Today is the National Day on Writing and I believe this blog post honors that celebration.
I love my job because I spend my days writing and hanging out with other writers (in person or virtually or both). What could be cooler than that? When I was a working writer I loved that too although in a different way. Writing is fun, challenging, and tormenting -- sometimes all at the same time. Words have the power to make people think, feel, and do things -- sometimes against their will. Being able to wield words with that power is exhilarating. However, since I have become a teacher of writing I have found a different sort of exhilaration -- helping someone else recognize and learn to wield that power. I happen to think I have the most important job there is because without literacy then all the rest of education is meaningless. There are many reasons I love my job but I think a quick look at a selection of the past week's events can illustrate that point for me.

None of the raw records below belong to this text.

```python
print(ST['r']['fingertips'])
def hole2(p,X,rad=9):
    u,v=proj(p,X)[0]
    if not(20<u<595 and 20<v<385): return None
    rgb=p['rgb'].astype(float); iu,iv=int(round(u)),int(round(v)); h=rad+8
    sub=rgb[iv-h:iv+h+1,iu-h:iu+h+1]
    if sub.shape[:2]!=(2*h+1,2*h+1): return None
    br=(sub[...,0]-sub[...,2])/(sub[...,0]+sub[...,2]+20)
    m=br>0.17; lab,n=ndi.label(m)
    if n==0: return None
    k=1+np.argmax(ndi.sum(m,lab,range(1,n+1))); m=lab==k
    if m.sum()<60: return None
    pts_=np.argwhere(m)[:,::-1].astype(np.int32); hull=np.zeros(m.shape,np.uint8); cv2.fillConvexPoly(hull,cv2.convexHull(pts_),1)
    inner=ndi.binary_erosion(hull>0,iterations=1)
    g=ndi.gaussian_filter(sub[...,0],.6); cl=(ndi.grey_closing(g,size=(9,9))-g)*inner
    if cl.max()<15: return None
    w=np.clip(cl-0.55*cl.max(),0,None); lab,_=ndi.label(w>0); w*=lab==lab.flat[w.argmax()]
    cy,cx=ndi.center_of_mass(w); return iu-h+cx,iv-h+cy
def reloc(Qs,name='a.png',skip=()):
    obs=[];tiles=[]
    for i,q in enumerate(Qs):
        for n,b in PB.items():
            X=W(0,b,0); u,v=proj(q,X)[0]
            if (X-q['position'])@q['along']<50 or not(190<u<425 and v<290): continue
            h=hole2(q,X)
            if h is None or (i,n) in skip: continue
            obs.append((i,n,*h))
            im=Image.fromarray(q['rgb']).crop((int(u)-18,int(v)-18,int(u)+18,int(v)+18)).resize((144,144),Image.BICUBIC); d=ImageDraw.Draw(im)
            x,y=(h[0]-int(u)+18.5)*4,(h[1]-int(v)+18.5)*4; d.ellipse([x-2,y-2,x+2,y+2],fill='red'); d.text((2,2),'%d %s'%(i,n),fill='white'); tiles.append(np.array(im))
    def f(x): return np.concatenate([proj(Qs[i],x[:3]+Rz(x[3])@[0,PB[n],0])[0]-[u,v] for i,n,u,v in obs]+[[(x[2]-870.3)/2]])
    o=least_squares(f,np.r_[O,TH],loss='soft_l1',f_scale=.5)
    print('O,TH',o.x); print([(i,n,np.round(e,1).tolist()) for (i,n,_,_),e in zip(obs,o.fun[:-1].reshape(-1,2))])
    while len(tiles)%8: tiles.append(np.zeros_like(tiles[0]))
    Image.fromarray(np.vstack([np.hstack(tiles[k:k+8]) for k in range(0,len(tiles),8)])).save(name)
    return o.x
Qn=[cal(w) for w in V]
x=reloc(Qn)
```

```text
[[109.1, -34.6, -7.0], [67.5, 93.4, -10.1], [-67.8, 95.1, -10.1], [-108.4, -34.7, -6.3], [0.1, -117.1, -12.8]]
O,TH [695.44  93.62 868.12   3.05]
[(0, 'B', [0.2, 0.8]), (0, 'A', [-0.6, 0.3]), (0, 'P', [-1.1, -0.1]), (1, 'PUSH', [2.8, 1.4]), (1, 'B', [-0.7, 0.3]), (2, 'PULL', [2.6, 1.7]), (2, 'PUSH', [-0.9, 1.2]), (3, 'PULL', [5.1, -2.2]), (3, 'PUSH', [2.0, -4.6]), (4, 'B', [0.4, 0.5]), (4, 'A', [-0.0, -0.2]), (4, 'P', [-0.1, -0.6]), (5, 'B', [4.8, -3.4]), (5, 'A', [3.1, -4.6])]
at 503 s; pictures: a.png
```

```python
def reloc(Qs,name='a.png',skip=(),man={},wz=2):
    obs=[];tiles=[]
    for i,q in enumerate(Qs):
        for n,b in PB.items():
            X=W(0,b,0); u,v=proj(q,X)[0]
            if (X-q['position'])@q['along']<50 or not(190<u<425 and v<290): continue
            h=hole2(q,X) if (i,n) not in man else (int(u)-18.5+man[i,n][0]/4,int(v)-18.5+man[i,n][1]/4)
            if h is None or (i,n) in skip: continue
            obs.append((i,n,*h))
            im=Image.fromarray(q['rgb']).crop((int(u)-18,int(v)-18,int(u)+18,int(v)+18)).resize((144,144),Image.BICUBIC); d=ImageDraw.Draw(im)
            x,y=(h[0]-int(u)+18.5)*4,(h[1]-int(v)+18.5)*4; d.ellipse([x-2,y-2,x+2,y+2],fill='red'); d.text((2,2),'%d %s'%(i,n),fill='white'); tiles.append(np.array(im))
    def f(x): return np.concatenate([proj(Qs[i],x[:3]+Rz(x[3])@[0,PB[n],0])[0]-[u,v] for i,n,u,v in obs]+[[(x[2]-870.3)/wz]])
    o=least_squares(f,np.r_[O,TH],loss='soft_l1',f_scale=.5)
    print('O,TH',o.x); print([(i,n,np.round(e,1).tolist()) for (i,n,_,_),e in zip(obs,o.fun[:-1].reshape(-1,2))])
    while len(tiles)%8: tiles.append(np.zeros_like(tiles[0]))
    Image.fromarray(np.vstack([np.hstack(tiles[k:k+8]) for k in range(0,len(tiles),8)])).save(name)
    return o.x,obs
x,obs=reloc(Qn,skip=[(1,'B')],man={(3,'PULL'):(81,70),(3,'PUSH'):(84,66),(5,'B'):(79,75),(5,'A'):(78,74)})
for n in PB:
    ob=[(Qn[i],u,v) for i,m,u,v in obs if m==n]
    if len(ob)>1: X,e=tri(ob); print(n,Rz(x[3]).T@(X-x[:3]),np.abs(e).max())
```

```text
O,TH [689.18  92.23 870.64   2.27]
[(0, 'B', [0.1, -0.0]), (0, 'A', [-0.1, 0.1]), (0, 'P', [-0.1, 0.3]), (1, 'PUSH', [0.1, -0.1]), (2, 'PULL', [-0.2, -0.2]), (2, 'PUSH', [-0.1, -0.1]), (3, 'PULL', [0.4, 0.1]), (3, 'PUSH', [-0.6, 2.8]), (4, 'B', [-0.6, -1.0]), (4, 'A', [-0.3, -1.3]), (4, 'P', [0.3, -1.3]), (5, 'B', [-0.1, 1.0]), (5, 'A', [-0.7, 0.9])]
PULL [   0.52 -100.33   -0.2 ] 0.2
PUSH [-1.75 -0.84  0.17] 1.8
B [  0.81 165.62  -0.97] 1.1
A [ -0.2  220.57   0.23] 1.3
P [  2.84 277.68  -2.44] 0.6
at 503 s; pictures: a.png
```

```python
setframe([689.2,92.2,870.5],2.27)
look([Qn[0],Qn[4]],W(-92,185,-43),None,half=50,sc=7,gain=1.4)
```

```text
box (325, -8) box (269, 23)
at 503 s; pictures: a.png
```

My midterm grading backlog was formidable but I managed to get through it thanks to the inspiration I found in my students' reflections on the class to this point. Despite taking a general education required class (note: I think this is an important class but we all know many students don't agree), they are aware that they have learned some important lessons about communication, literacy, and writing and that awareness gave me a buzz every time I encountered it. One student writes: "I will be using what I have learned in my daily life". I should have kept track of all the great comments but didn't think of it until later and this reflection just happened to be the last one that I read.
I took a break from midterm grading to attend the 2010 Watson Conference at the University of Louisville and had a marvelous experience. I enjoyed the fortuitous serendipity of the session where I presented with Heather Blain and Timothy Johnson and we had the opportunity to talk about writing workshop, genre, and agency with our audience after presenting our papers. I loved that opportunity to have a conversation about the convergences of our topics and enjoyed doing so in the other sessions I attended as well. I also loved listening in to the conversation about larger issues during the keynote sessions. Not only to hear the key points brought up by the speaker by the chair and presenter but also the questions, comments, and thoughts of so many notables that have only been names on books and articles but now have faces and personalities too. Taking the step back from my daily teaching routine in order to gain the perspective necessary to see the larger issues of the field is necessary but I was so pleased to be able to do so at the Watson this year as it was an entirely different experience than attending the CCCC's and I really enjoyed it.
Once I had a chance to recover I was able to dive back into my current project -- my dissertation. I am in the throes of wrapping up my analysis and working through my conclusions and that is heady stuff indeed. I am learning a great deal about how a person becomes a writer. Learning how we can foster rhetorical agency and increase writing self-efficacy is important to me personally but also very important to the field. Not only is this important work, but I find it incredibly interesting.
I don't love everything about my job but I do love the major aspects of my life as an academic. I love helping my students become writers. I love talking with peers who love teaching too. I love investigating ways to help us do both those things even better.